When most American think about pumpkins, they think about Halloween and , of course, pumpkin pie. Me, I think of my mom.
My mom used to make pumpkin candy that I still drool every time I think about them. She made it by peeling the rind off the pumpkin and scooping out the seeds and fibrous insides, leaving only the flesh of the pumpkin, which is then cut into three- inch long pieces. The pieces are soaked overnight in a solution of lime mixed with water. Amazingly, when the pumpkin pieces are soaked in this solution and boiled in sugar water, the pieces essentially become hard candy. Interestingly, the solution prevents the pumpkin from becoming mushy when boiled. The sugar is flavored with various other ingredients, such as cloves, nutmeg, ect.

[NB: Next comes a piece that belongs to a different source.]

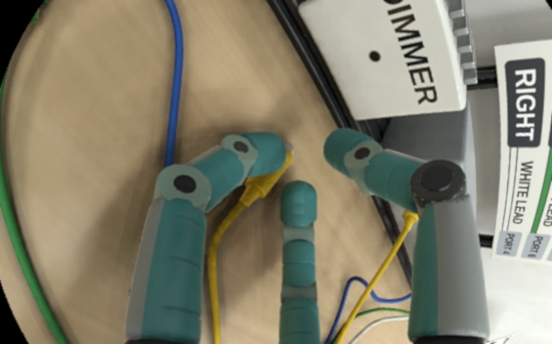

Pumpkin is prominent in Tuscan cooking, as well as in some French cooking, in such recipes as risotto, tortellini stuffed with pumpkin, and in soups. But the pumpkin is actually native to the Western Hemisphere. The seeds are believed to first have come from Central America some 7000 years ago, but Mexico was the first country to actually cultivate the pumpkin.

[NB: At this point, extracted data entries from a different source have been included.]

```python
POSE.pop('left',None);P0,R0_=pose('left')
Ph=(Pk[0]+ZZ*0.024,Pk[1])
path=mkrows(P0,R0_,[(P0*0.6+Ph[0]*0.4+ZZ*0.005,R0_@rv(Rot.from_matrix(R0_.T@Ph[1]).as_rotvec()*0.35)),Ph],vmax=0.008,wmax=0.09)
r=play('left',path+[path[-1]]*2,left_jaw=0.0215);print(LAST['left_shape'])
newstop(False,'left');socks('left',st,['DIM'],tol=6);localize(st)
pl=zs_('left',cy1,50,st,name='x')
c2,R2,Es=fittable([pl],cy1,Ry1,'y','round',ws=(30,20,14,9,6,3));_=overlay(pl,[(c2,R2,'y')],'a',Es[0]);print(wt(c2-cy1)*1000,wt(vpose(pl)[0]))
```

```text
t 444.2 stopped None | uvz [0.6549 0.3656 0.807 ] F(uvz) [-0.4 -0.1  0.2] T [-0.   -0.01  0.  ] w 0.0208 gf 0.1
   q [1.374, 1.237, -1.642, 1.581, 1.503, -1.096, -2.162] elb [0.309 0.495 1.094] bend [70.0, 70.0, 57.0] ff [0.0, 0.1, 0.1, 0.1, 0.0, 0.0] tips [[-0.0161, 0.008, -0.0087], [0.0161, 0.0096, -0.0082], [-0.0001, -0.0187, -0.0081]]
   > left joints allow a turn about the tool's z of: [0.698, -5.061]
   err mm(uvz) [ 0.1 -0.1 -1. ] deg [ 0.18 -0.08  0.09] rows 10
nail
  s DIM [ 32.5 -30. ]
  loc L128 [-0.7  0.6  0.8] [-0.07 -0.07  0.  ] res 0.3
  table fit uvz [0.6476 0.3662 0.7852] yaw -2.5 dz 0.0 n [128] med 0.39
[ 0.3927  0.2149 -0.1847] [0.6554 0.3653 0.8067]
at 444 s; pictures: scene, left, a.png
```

Pumpkins were a staple in the American Indians diet, the seeds were transported to Europe by settlers. The early settlers hollowed out the pumpkin, filled the shell with milk, honey, and spices, and bake it. This was, in my opinion, the earliest version of a pumpkin pie.
Pumpkins are high in fiber, in vitamins C and A, anti-oxidants and potassium. Pumpkin seeds are eaten as snacks and are an excellent source of protein. I found in one of the very old medical book I keep that pumpkin flesh was used as a remedy for snake bite and pumpkin seeds as cure for impotence. That remedy required a mixture of 1/3 pumpkin seeds, 1/3 cucumber seeds, and 1/3 cantaloupe seeds. This mixture is combined with sugar and mashed into powder, and taken three times a day. The medical book does not say how long this medicine must be taken, but presumably the patient is assumed to know whether it works or not, and when.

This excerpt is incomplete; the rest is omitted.